Management failings rather than technology are to blame for a growing number of botched core banking system replacements, according to Forrester Research.
Replacing legacy technology is a top priority for many banks as they face increased regulatory burdens, internal cost cutting requirements, and customer demands for digital services.
But according to Forrester principal analyst Jost Hoppermann, in the 'Anatomy Of A Disaster — Learn From Major Banking Platform Transformation Failures' report, "more and more" modernisation projects are running into problems due to poor management.
"Today's banking platform transformations rarely fail because the technology is not up to the task," he said. "They fail because the organisation that has to deliver the transformation initiative — typically over many years - isn't mature enough."
Project failures — four main causes
Hoppermann highlights four key reasons why transformation projects run into problems. First, projects are often run entirely within the technology management team; second, there is a mismatch between a bank's corporate mentality and the sourcing model; third, the transformation team takes ill-designed shortcuts; and finally, there are continued increases in project scope.

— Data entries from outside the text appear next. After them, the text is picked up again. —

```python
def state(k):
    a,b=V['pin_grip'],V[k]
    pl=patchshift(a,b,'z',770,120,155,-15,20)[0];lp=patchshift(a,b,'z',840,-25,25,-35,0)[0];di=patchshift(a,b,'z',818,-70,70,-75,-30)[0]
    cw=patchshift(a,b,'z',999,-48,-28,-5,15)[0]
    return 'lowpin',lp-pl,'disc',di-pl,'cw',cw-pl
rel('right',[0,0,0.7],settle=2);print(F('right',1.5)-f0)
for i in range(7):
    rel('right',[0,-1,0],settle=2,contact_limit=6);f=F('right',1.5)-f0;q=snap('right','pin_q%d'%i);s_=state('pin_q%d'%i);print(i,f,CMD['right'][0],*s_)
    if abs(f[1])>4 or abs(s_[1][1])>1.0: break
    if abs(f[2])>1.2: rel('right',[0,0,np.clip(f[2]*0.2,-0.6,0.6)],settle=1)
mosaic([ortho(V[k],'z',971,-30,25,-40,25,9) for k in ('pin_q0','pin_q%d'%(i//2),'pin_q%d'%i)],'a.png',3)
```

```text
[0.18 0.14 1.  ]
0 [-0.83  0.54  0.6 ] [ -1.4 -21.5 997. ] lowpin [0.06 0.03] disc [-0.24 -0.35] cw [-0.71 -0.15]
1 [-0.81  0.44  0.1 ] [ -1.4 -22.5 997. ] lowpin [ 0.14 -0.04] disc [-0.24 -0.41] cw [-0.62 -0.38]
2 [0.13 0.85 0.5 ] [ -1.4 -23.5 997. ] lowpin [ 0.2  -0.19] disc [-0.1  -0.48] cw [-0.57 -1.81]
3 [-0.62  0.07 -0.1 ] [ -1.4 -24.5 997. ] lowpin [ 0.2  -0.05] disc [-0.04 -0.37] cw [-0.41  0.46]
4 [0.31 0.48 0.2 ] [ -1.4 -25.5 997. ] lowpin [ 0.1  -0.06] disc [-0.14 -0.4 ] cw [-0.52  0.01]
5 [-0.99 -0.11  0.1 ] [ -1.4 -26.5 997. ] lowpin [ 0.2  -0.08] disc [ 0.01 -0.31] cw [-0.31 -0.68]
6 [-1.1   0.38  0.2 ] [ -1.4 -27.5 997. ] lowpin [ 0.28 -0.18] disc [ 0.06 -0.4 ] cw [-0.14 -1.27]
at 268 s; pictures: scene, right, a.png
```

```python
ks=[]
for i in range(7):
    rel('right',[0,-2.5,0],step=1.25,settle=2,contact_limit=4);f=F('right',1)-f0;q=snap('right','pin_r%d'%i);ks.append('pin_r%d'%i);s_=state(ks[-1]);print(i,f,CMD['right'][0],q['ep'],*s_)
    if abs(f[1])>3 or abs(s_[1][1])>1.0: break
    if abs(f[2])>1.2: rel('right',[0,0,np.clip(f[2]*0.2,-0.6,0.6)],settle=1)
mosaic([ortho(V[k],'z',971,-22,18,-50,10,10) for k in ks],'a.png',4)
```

Another factor is that projects to overhaul core banking occur rarely, making it difficult to access relevant expertise.
"Most banks only undertake major transformations every few decades — and so members of the previous transformation team are either working for different firms or have retired," he said.
Core replacements — beset by management problems
Core system replacement problems have affected banks all over the world. Hoppermann points to Allied Irish Bank's troubled Oracle FlexCube implementation in 2007, the Union Bank of California's decision to scrap Infosys' Finacle platform in 2011, and an unnamed bank which wasted hundreds of millions of euros by ending its transformation eight years after its start and continuing to use a 40-year-old banking platform instead.
He also mentions the Co-operative Bank's planned move to Infosys' Finacle platform, a project which was cancelled in 2013 with a bill of almost £300 million.
In a review of the Co-op Bank problems, Sir Christopher Kelly said that core banking replacement programme "was not set up to succeed" and was "beset by destabilising changes to leadership, a lack of appropriate capability, poor co-ordination, over-complexity, underdeveloped plans in continual flux and poor budgeting".
In order to avoid repeating these problems, banks need to learn lessons from previous projects, said Hopperman.
For example, banks should link vendor contracts to "transformation goals" and aggressively manage delivery targets to avoid delays, as well as assessing the ability of internal teams to deliver projects. IT teams must also engage with the wider business on resolutions, and should be confident to push back on additional project requirements demanded by executives.